The Center for the Study of Political Graphics (CSPG) is a United States non-profit, educational and research archive that collects, preserves, documents, and circulates domestic and international political posters relating to historical and contemporary movements for social change. From its base in Los Angeles, California, CSPG organizes travelling exhibitions, lectures, and workshops, and publishes educational material. Their website also hosts virtual exhibitions.

==Carol A. Wells, Founder==
CSPG was founded in 1989 by Carol Wells. Wells has been involved in social justice since high school when she discovered the power of political graphics "when a UCLA professor hired her to travel to Nicaragua in 1981 to collect posters for him after the Sandinistas had come to power. She has said, "I literally had that dismissive attitude toward a poster that, once I realized how important posters are, I resented in other people." She holds a B.A. in History and M.A. in Art History from UCLA. She taught history of art and architecture for thirteen years at California State University, Fullerton. She has also served as a mentor for the Creative Action program at Otis College of Art and Design teaching students about the power of art to make change. Since 1981, Wells has been collecting posters internationally that advocate for civil rights. She is an expert on political graphics and has published scores of articles and essays about political poster art. She has also organized over 100 poster exhibitions.

==About the archive==
The CSPG archive currently contains more than 85,000 posters and has the largest collection of post-World War II social justice posters in the United States and the second largest in the world. Media and techniques represented include offset, lithography, linocut, woodblock, silkscreen, stencil, and photocopy. All prints are catalogued to aid researchers. CSPG also loans out prints to other institutions for exhibit. Portions of the collection are available through the Online Archives of California, an initiative of the California Digital Library.

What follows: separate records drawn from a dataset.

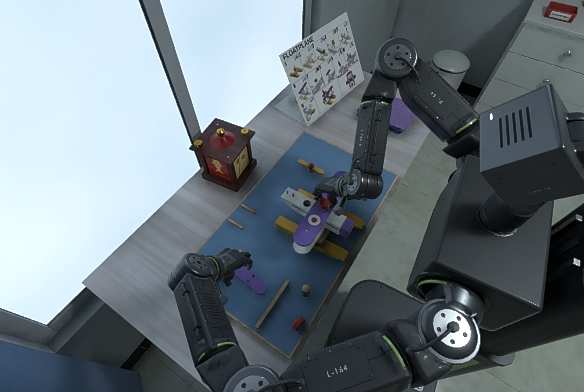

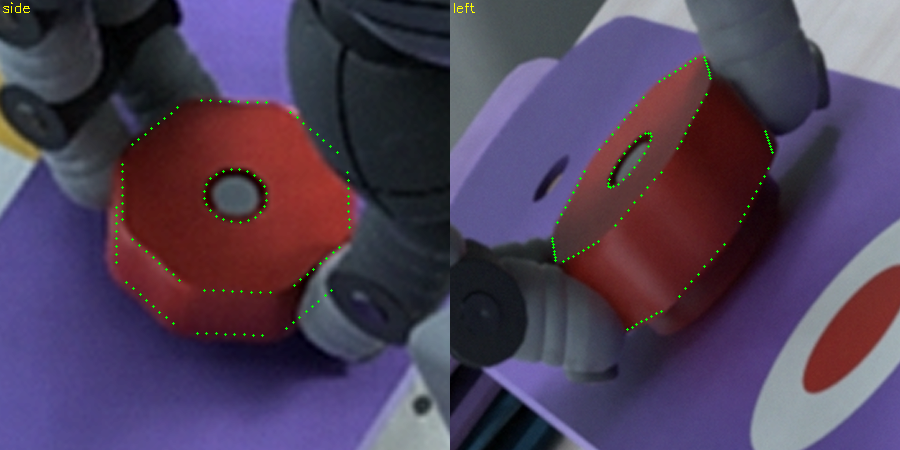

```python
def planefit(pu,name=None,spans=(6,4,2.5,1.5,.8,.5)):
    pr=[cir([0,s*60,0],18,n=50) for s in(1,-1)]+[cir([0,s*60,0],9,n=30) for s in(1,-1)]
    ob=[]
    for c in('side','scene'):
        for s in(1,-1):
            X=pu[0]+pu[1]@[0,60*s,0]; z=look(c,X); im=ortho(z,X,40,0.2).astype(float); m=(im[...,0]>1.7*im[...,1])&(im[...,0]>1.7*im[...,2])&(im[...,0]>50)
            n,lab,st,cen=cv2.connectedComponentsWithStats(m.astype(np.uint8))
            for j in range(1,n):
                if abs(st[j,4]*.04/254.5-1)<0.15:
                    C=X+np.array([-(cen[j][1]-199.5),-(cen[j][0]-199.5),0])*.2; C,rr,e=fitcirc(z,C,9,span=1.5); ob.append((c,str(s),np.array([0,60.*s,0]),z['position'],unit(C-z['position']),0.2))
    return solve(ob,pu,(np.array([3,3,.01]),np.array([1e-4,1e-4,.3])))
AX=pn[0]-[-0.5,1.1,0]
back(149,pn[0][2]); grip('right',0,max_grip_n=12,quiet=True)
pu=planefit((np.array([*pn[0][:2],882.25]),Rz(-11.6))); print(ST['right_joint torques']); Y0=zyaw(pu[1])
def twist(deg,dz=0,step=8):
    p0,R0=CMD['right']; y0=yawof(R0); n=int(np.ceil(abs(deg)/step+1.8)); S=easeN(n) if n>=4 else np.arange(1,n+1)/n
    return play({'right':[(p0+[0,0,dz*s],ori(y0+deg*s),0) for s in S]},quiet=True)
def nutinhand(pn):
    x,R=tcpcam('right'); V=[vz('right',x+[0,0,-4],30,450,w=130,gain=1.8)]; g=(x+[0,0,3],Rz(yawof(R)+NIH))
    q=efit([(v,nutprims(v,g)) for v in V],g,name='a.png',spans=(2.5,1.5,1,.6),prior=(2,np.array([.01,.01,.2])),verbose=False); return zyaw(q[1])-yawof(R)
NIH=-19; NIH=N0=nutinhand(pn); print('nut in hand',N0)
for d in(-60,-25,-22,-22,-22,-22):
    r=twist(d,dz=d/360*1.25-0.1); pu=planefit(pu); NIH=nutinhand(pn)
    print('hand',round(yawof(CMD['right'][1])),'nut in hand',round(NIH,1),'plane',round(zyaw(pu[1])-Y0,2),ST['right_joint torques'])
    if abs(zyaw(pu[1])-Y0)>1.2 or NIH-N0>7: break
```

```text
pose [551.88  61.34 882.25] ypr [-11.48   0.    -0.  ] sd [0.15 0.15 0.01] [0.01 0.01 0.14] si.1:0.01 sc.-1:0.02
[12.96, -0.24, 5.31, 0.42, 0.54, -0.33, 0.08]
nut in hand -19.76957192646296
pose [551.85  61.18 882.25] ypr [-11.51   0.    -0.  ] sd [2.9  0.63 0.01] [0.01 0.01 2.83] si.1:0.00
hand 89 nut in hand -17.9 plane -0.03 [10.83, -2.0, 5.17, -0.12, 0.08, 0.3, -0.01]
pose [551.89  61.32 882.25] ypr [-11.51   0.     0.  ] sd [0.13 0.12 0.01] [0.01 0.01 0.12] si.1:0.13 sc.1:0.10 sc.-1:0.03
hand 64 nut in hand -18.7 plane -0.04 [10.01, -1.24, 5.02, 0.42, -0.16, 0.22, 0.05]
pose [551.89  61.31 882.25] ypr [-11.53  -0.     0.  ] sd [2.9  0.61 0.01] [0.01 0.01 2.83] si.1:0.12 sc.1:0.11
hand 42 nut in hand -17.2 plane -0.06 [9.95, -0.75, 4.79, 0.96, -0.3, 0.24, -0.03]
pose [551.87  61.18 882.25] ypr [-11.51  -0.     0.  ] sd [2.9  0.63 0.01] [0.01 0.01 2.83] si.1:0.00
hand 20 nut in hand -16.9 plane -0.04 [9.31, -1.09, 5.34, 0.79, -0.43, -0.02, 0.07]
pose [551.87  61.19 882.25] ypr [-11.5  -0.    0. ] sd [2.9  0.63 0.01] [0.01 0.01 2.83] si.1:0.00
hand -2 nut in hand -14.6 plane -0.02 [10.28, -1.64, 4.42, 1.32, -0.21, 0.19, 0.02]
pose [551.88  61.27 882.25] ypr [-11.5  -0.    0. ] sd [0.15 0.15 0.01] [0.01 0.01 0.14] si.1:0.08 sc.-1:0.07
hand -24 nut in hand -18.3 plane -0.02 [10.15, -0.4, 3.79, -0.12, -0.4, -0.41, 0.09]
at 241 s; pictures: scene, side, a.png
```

A major article in the LA Weekly in 2015 said: "Protest posters of every kind are preserved in the center's archives, along with thousands of bumper stickers and political buttons. Online, at politicalgraphics.org, the center features a poster of the week, such as one recognizing the 50th anniversary of the assassination of Malcolm X." CSPG founder Carol Wells was also interviewed on NPR's Morning Edition on Mar 13, 1996 about the "Decade of Protest" exhibition exhibit at Los Angeles Contemporary Exhibitions.

CSPG depends upon the donation of posters to make this resource as representative as possible of the many historical and ongoing struggles. CSPG has also received grants from the Getty Trust, Los Angeles County Arts Commission, Department of Cultural Affairs (City of Los Angeles, David Geffen Foundation, The James Irvine Foundation, among many others.

A fundraiser is held annually called "Celebrating the Art of Resistance." Three honors are awarded each year—Aris & Carolyn Anagnos Culture of Liberation Award, The Art as a Hammer Award, and The Historian of the Lions.

==Exhibitions==
In the wake of the 2006 Great American Boycott, CSPG organized a labor-themed exhibition. In the last seventeen years, CSPG exhibitions has created toured exhibitions to more than 280 venues worldwide. They are mounted at various galleries institutions, and are accompanied by translations. Exhibition Guides are usually published and contain excellent scholarly writing on the subjects. CSPG's traveling exhibitions (available for rental) are presented from a multi-issue and multicultural perspective, and tend to focus on current issues. For example, upon the death of Ronald Reagan, CSPG mounted an exhibition of anti-Reagan posters.

"Art Against Empire: Graphic Responses to U.S. Interventions Since World War II" was exhibited at Los Angeles Contemporary Exhibitions in 2010.

In 1994, "All Power to the People," showcased protest posters and graphics produced during the height of the Black Panther Party the Southern California Library for Social Studies and Research.

Other examples include "Too Hot To Handle Graphics on Global Warming, Pollution & Climate Justice. It was funded in part by the City of Los Angeles Cultural Affairs Department and the California Arts Council.; "Reclaiming the F-Word: Posters on International Feminism(s)"; and "Globalize THIS! International Graphics of Resistance!" Exhibition Guides are published and contain excellent scholarly writing on the subjects.